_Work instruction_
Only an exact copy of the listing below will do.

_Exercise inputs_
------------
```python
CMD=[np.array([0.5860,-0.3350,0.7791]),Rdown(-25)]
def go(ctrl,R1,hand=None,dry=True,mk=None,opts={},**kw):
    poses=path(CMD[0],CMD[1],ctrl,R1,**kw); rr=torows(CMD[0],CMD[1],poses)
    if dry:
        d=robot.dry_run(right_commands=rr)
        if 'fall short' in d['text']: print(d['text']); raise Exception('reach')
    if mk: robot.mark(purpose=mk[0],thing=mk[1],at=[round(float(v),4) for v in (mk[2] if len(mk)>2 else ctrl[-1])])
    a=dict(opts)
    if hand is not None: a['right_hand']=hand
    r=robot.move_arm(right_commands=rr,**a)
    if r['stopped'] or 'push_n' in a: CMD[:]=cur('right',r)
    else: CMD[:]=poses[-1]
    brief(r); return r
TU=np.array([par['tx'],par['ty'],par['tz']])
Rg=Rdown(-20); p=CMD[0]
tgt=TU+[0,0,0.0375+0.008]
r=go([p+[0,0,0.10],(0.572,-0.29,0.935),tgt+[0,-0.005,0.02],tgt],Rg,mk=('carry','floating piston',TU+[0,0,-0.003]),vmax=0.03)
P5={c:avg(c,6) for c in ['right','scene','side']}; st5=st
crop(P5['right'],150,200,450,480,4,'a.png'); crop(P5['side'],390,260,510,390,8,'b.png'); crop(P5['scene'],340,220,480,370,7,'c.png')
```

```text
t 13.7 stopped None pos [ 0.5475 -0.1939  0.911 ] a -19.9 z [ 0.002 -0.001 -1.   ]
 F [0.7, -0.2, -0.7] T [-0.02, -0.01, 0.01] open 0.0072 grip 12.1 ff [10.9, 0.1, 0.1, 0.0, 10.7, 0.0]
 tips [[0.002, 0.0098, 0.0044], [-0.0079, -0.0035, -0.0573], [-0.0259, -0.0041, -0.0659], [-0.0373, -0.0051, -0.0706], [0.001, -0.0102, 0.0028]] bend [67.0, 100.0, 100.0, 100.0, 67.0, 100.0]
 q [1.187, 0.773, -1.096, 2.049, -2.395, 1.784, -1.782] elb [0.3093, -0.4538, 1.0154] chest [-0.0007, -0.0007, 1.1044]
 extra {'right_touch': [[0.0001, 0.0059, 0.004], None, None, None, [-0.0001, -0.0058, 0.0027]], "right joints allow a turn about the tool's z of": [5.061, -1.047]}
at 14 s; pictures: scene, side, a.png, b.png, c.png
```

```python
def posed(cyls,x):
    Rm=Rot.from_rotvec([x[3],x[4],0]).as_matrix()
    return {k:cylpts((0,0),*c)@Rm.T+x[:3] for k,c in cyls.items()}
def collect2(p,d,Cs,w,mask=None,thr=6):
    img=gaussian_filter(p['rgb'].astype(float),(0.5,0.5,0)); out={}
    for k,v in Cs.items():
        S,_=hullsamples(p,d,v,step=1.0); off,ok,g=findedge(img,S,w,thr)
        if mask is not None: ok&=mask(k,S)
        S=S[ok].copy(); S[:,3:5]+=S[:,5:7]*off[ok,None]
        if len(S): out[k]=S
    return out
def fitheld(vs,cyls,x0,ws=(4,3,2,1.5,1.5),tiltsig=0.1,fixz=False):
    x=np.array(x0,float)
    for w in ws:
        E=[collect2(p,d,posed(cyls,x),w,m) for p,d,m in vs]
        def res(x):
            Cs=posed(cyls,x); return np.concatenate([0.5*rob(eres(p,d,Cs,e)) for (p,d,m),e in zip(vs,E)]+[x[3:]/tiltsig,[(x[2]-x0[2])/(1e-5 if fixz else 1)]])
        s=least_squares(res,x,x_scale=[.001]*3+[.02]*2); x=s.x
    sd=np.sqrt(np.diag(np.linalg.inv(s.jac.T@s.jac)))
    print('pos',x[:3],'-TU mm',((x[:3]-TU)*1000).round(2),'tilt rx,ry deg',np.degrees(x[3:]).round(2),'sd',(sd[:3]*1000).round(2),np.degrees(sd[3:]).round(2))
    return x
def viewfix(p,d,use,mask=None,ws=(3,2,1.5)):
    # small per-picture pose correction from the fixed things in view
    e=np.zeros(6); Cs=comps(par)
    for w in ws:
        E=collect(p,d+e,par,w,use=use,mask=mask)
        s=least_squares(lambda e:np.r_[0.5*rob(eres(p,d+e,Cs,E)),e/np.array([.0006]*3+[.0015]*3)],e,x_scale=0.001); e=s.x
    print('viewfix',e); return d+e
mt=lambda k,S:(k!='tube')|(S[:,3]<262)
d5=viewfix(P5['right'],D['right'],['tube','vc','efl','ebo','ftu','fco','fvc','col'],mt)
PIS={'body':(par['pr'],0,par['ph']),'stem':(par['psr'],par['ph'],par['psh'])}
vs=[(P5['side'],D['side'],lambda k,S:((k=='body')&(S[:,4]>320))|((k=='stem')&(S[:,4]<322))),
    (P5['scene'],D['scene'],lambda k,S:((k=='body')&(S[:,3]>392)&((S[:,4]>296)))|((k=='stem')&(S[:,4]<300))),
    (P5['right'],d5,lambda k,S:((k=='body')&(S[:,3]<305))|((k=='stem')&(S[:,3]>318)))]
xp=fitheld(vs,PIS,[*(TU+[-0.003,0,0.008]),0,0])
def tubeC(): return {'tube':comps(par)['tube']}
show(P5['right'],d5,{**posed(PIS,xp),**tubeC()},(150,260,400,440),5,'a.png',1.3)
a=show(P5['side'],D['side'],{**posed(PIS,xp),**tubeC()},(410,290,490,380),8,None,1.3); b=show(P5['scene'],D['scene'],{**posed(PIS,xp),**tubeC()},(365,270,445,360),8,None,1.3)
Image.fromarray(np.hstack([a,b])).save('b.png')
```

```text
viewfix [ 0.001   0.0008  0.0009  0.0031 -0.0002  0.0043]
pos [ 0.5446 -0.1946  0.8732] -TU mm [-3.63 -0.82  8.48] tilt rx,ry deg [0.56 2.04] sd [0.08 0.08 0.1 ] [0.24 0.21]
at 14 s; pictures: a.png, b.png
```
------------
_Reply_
```python
CMD=[np.array([0.5860,-0.3350,0.7791]),Rdown(-25)]
def go(ctrl,R1,hand=None,dry=True,mk=None,opts={},**kw):
    poses=path(CMD[0],CMD[1],ctrl,R1,**kw); rr=torows(CMD[0],CMD[1],poses)
    if dry:
        d=robot.dry_run(right_commands=rr)
        if 'fall short' in d['text']: print(d['text']); raise Exception('reach')
    if mk: robot.mark(purpose=mk[0],thing=mk[1],at=[round(float(v),4) for v in (mk[2] if len(mk)>2 else ctrl[-1])])
    a=dict(opts)
    if hand is not None: a['right_hand']=hand
    r=robot.move_arm(right_commands=rr,**a)
    if r['stopped'] or 'push_n' in a: CMD[:]=cur('right',r)
    else: CMD[:]=poses[-1]
    brief(r); return r
TU=np.array([par['tx'],par['ty'],par['tz']])
Rg=Rdown(-20); p=CMD[0]
tgt=TU+[0,0,0.0375+0.008]
r=go([p+[0,0,0.10],(0.572,-0.29,0.935),tgt+[0,-0.005,0.02],tgt],Rg,mk=('carry','floating piston',TU+[0,0,-0.003]),vmax=0.03)
P5={c:avg(c,6) for c in ['right','scene','side']}; st5=st
crop(P5['right'],150,200,450,480,4,'a.png'); crop(P5['side'],390,260,510,390,8,'b.png'); crop(P5['scene'],340,220,480,370,7,'c.png')
```

```text
t 13.7 stopped None pos [ 0.5475 -0.1939  0.911 ] a -19.9 z [ 0.002 -0.001 -1.   ]
 F [0.7, -0.2, -0.7] T [-0.02, -0.01, 0.01] open 0.0072 grip 12.1 ff [10.9, 0.1, 0.1, 0.0, 10.7, 0.0]
 tips [[0.002, 0.0098, 0.0044], [-0.0079, -0.0035, -0.0573], [-0.0259, -0.0041, -0.0659], [-0.0373, -0.0051, -0.0706], [0.001, -0.0102, 0.0028]] bend [67.0, 100.0, 100.0, 100.0, 67.0, 100.0]
 q [1.187, 0.773, -1.096, 2.049, -2.395, 1.784, -1.782] elb [0.3093, -0.4538, 1.0154] chest [-0.0007, -0.0007, 1.1044]
 extra {'right_touch': [[0.0001, 0.0059, 0.004], None, None, None, [-0.0001, -0.0058, 0.0027]], "right joints allow a turn about the tool's z of": [5.061, -1.047]}
at 14 s; pictures: scene, side, a.png, b.png, c.png
```

```python
def posed(cyls,x):
    Rm=Rot.from_rotvec([x[3],x[4],0]).as_matrix()
    return {k:cylpts((0,0),*c)@Rm.T+x[:3] for k,c in cyls.items()}
def collect2(p,d,Cs,w,mask=None,thr=6):
    img=gaussian_filter(p['rgb'].astype(float),(0.5,0.5,0)); out={}
    for k,v in Cs.items():
        S,_=hullsamples(p,d,v,step=1.0); off,ok,g=findedge(img,S,w,thr)
        if mask is not None: ok&=mask(k,S)
        S=S[ok].copy(); S[:,3:5]+=S[:,5:7]*off[ok,None]
        if len(S): out[k]=S
    return out
def fitheld(vs,cyls,x0,ws=(4,3,2,1.5,1.5),tiltsig=0.1,fixz=False):
    x=np.array(x0,float)
    for w in ws:
        E=[collect2(p,d,posed(cyls,x),w,m) for p,d,m in vs]
        def res(x):
            Cs=posed(cyls,x); return np.concatenate([0.5*rob(eres(p,d,Cs,e)) for (p,d,m),e in zip(vs,E)]+[x[3:]/tiltsig,[(x[2]-x0[2])/(1e-5 if fixz else 1)]])
        s=least_squares(res,x,x_scale=[.001]*3+[.02]*2); x=s.x
    sd=np.sqrt(np.diag(np.linalg.inv(s.jac.T@s.jac)))
    print('pos',x[:3],'-TU mm',((x[:3]-TU)*1000).round(2),'tilt rx,ry deg',np.degrees(x[3:]).round(2),'sd',(sd[:3]*1000).round(2),np.degrees(sd[3:]).round(2))
    return x
def viewfix(p,d,use,mask=None,ws=(3,2,1.5)):
    # small per-picture pose correction from the fixed things in view
    e=np.zeros(6); Cs=comps(par)
    for w in ws:
        E=collect(p,d+e,par,w,use=use,mask=mask)
        s=least_squares(lambda e:np.r_[0.5*rob(eres(p,d+e,Cs,E)),e/np.array([.0006]*3+[.0015]*3)],e,x_scale=0.001); e=s.x
    print('viewfix',e); return d+e
mt=lambda k,S:(k!='tube')|(S[:,3]<262)
d5=viewfix(P5['right'],D['right'],['tube','vc','efl','ebo','ftu','fco','fvc','col'],mt)
PIS={'body':(par['pr'],0,par['ph']),'stem':(par['psr'],par['ph'],par['psh'])}
vs=[(P5['side'],D['side'],lambda k,S:((k=='body')&(S[:,4]>320))|((k=='stem')&(S[:,4]<322))),
    (P5['scene'],D['scene'],lambda k,S:((k=='body')&(S[:,3]>392)&((S[:,4]>296)))|((k=='stem')&(S[:,4]<300))),
    (P5['right'],d5,lambda k,S:((k=='body')&(S[:,3]<305))|((k=='stem')&(S[:,3]>318)))]
xp=fitheld(vs,PIS,[*(TU+[-0.003,0,0.008]),0,0])
def tubeC(): return {'tube':comps(par)['tube']}
show(P5['right'],d5,{**posed(PIS,xp),**tubeC()},(150,260,400,440),5,'a.png',1.3)
a=show(P5['side'],D['side'],{**posed(PIS,xp),**tubeC()},(410,290,490,380),8,None,1.3); b=show(P5['scene'],D['scene'],{**posed(PIS,xp),**tubeC()},(365,270,445,360),8,None,1.3)
Image.fromarray(np.hstack([a,b])).save('b.png')
```

```text
viewfix [ 0.001   0.0008  0.0009  0.0031 -0.0002  0.0043]
pos [ 0.5446 -0.1946  0.8732] -TU mm [-3.63 -0.82  8.48] tilt rx,ry deg [0.56 2.04] sd [0.08 0.08 0.1 ] [0.24 0.21]
at 14 s; pictures: a.png, b.png
```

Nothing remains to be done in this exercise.